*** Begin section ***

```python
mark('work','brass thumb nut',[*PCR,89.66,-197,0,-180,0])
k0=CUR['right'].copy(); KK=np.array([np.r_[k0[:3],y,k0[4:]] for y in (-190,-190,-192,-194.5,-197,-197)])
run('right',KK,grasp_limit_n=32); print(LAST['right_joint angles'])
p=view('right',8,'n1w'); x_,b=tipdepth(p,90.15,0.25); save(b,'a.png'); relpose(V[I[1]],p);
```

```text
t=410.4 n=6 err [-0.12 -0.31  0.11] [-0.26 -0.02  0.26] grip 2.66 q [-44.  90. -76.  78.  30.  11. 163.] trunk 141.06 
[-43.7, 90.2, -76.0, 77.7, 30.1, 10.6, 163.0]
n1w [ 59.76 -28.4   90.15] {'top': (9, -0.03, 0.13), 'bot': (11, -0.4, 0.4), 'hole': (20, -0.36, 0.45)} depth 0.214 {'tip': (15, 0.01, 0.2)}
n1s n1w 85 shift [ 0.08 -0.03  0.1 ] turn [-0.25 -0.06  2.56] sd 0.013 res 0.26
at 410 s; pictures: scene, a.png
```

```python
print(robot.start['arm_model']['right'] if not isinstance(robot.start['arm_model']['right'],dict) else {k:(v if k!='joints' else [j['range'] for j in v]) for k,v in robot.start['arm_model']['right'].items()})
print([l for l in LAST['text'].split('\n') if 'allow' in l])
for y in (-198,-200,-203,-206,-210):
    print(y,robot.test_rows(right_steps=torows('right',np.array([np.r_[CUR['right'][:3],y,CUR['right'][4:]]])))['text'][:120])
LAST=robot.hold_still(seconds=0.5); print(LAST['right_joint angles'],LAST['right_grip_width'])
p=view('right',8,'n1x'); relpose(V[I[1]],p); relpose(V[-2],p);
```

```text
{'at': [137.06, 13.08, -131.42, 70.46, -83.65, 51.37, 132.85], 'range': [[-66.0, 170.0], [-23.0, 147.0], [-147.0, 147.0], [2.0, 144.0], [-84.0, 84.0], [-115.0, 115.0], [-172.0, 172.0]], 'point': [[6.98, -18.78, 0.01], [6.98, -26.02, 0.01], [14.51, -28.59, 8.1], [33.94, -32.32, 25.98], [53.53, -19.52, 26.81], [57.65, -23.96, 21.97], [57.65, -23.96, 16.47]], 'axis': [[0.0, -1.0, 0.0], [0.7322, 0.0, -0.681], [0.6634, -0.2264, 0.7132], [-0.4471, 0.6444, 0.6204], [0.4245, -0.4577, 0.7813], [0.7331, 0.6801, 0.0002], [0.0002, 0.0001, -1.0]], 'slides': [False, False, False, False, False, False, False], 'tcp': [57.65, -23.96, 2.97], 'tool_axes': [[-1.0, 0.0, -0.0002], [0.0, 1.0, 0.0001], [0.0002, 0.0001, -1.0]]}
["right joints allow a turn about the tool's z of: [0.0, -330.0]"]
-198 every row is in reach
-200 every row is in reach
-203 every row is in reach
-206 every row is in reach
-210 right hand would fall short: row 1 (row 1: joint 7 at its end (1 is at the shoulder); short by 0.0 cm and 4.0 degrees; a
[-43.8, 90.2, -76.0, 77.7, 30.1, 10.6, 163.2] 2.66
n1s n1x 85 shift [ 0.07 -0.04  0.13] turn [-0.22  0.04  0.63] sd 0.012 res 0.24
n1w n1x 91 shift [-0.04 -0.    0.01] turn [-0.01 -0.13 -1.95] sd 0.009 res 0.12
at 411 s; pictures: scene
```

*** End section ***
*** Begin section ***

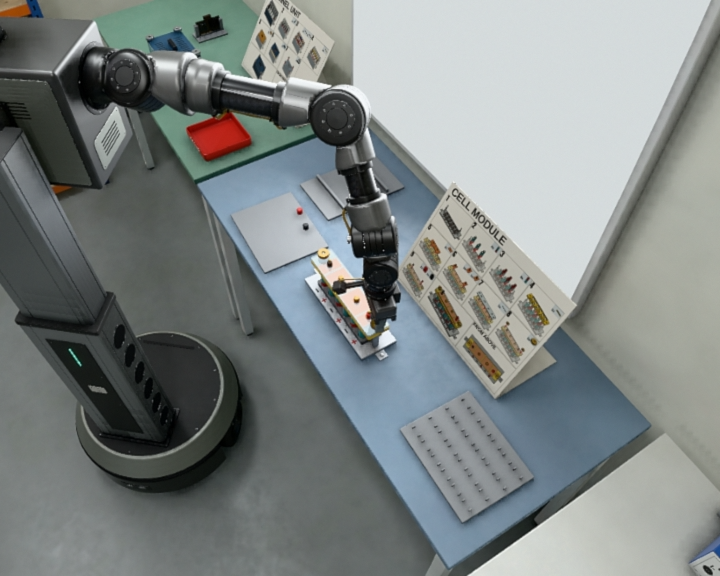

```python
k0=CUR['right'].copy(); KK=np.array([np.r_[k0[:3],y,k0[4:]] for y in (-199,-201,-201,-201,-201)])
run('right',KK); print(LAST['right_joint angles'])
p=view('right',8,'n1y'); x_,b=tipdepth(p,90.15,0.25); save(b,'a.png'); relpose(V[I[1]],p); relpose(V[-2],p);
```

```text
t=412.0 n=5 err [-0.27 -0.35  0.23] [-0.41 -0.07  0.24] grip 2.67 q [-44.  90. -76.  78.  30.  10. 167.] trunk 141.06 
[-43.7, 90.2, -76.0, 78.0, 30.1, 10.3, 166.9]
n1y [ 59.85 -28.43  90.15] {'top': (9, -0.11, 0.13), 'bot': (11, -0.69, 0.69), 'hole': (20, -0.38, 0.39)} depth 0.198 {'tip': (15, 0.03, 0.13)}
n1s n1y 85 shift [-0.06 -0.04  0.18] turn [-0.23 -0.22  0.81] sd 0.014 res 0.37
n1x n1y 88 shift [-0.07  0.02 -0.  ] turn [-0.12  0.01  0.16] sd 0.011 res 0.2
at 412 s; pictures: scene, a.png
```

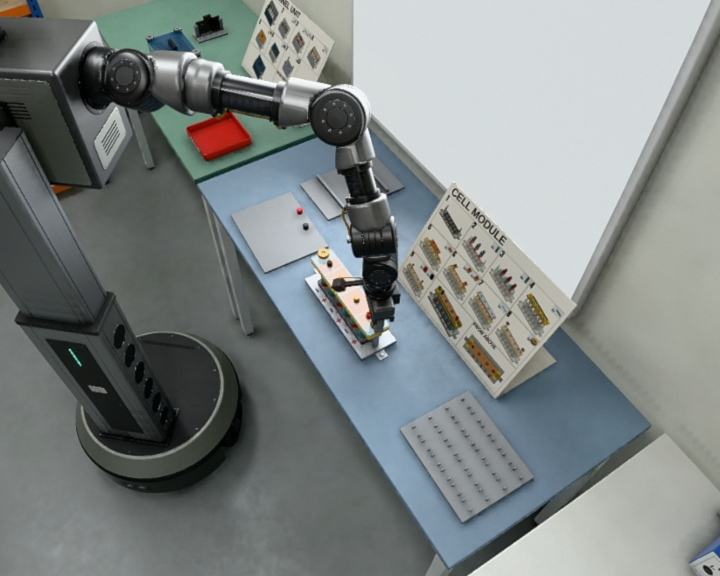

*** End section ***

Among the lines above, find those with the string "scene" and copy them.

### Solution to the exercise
at 410 s; pictures: scene, a.png
at 411 s; pictures: scene
at 412 s; pictures: scene, a.png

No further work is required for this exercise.